Being a leader in crisis is tough – we must take care
Leaders must take care of themselves physically, emotionally and psychologically, writes Jill Westerman
Some years ago as the fairly new principal of an adult education college I read a short article entitled Leadership in a Permanent Crisis by Heifetz, Grashow and Linsky. At that point, in 2009, we were experiencing the impact of the global economic crash; this had begun to affect my own small part of the FE system, which was already buffeted by shifts in policy away from adult learning. The authors argued that it would be a mistake to assume that the crisis would pass and we would return to our previous normality: ‘The immediate crisis…merely sets the stage for a sustained or even permanent crisis of serious and unfamiliar challenges’. Over the ensuing years the challenges persisted and I learned to live with ongoing uncertainty – about funding, which could be cut at very short notice, and about policy, which changed equally rapidly.
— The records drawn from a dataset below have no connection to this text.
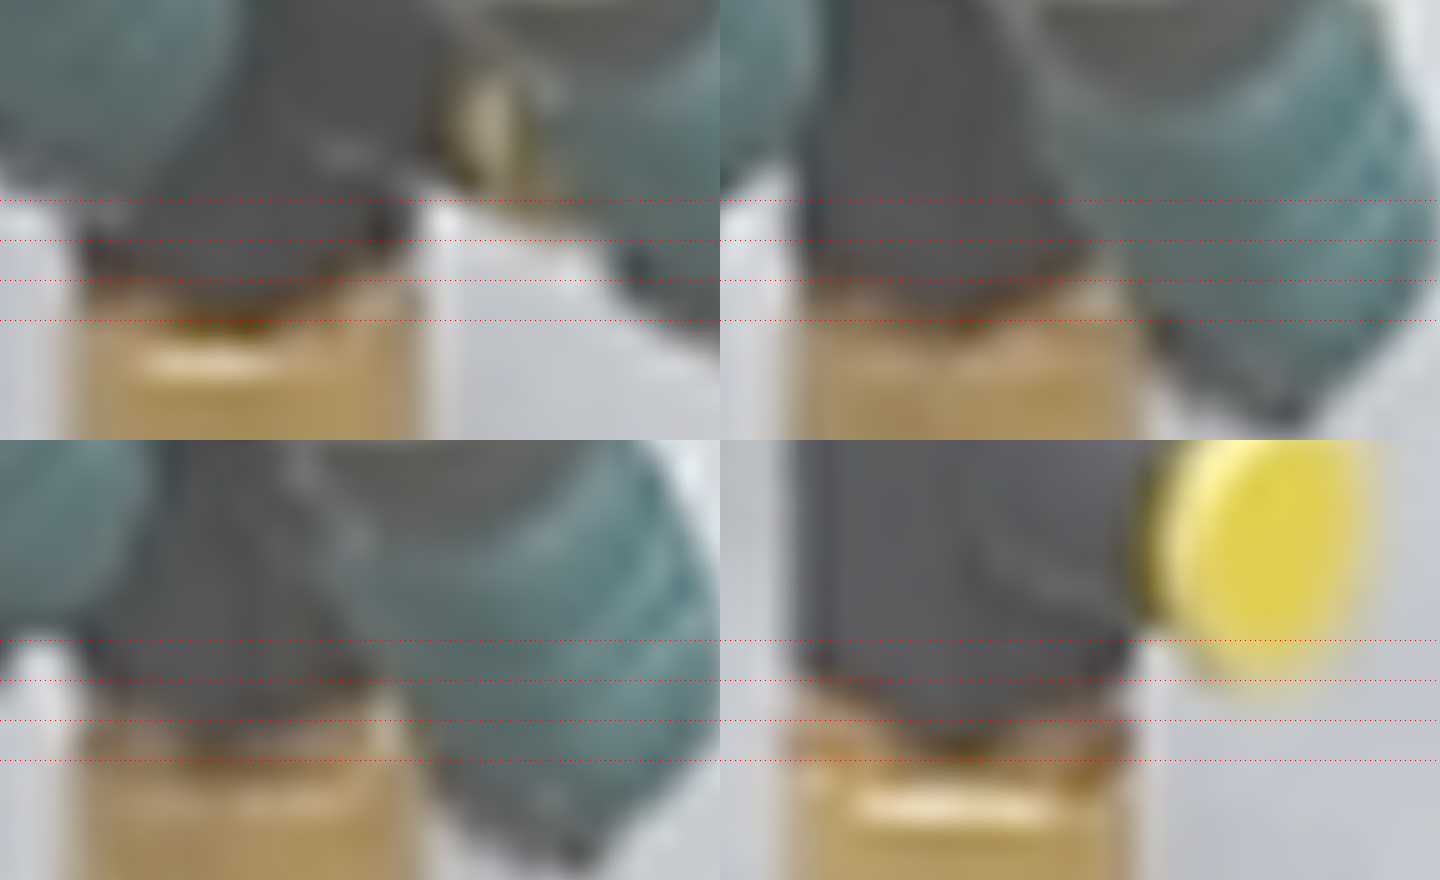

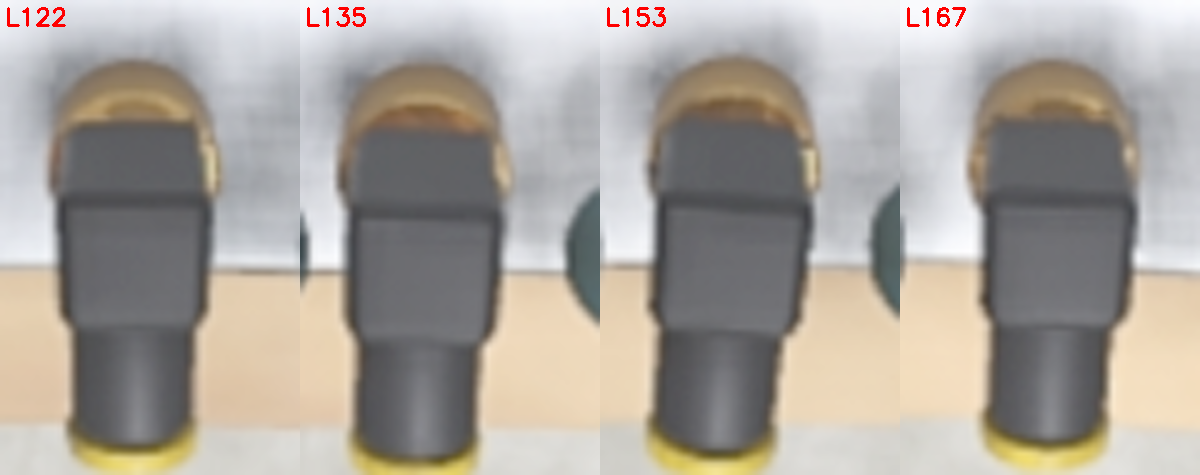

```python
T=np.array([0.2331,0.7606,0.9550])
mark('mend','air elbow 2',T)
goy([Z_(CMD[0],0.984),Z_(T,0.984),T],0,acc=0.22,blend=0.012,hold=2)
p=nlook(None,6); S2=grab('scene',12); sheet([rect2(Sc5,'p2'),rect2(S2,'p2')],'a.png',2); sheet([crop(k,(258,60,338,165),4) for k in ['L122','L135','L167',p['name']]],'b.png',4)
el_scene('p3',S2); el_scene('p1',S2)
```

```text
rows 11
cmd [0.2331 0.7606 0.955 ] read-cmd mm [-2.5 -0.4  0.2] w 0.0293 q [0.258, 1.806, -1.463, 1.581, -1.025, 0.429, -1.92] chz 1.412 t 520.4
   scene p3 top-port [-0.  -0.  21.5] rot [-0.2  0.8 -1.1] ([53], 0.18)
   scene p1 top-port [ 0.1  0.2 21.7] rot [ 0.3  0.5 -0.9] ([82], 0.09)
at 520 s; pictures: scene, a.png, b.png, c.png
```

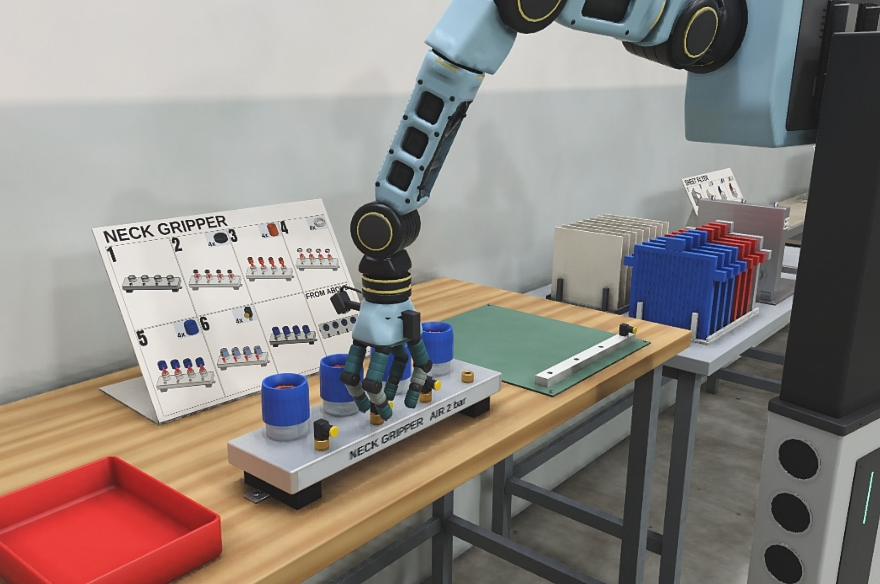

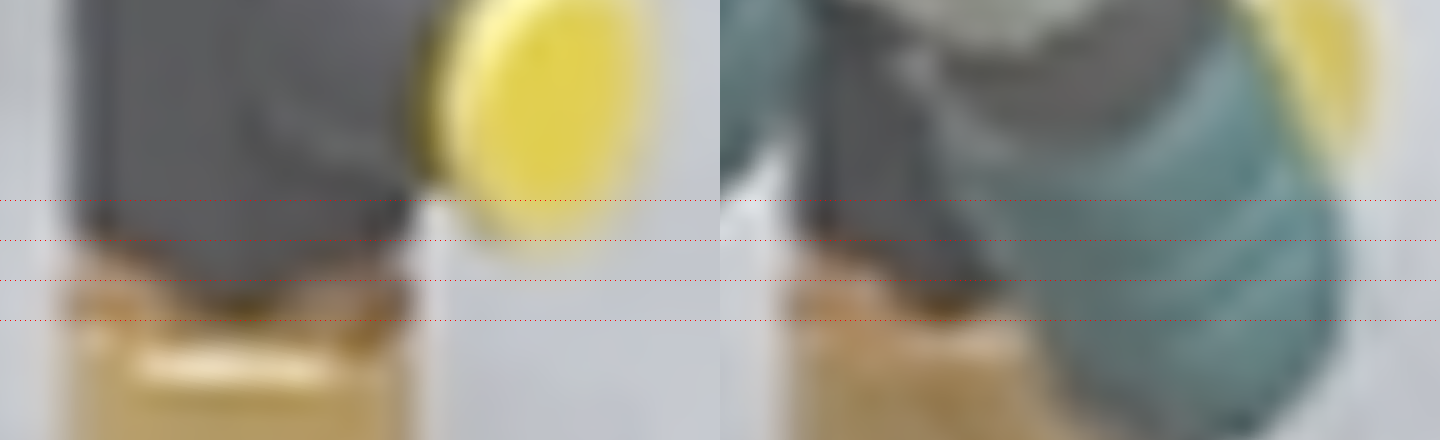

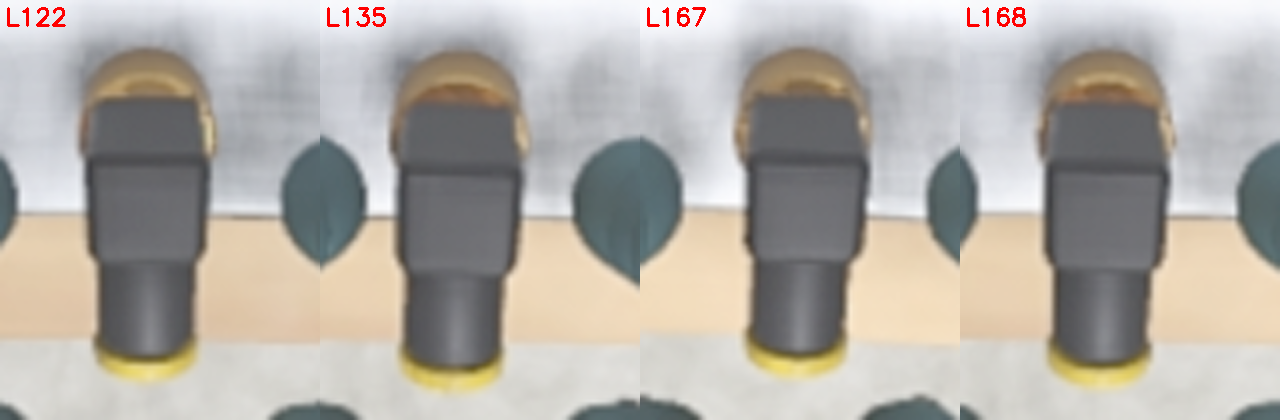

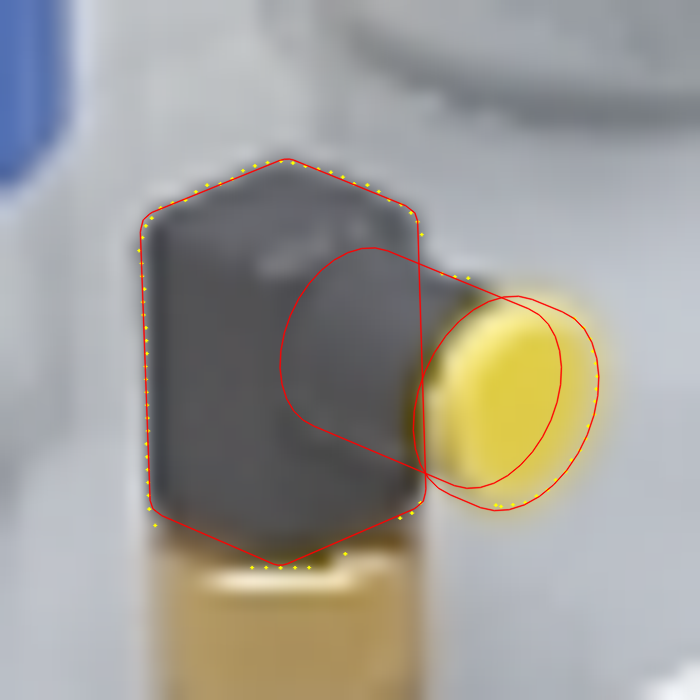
In recent weeks, now as a governor of a very similar adult education college I find myself returning to the article, which feels relevant in what is a crisis of a very different magnitude. The leaders of adult and further education institutions, indeed the leaders of almost anything, find they are in a time of crisis and uncertainty which goes beyond anything we experienced in 2009. Once the crisis phase of leadership passes the tougher process of adapting to the new normality begins: staff and students will look to leaders for certainty and solutions.
But as we know there are no easy solutions to complex problems; at the moment any certainty feels a way off. We hope for an end to the horror of the illness and loss of life, but when this will happen is unknown. I am reminded of Jim Collins’ description of the Stockdale paradox; we need to be certain that this will end, but not pin our hopes on any particular end date as dashed hopes create despair.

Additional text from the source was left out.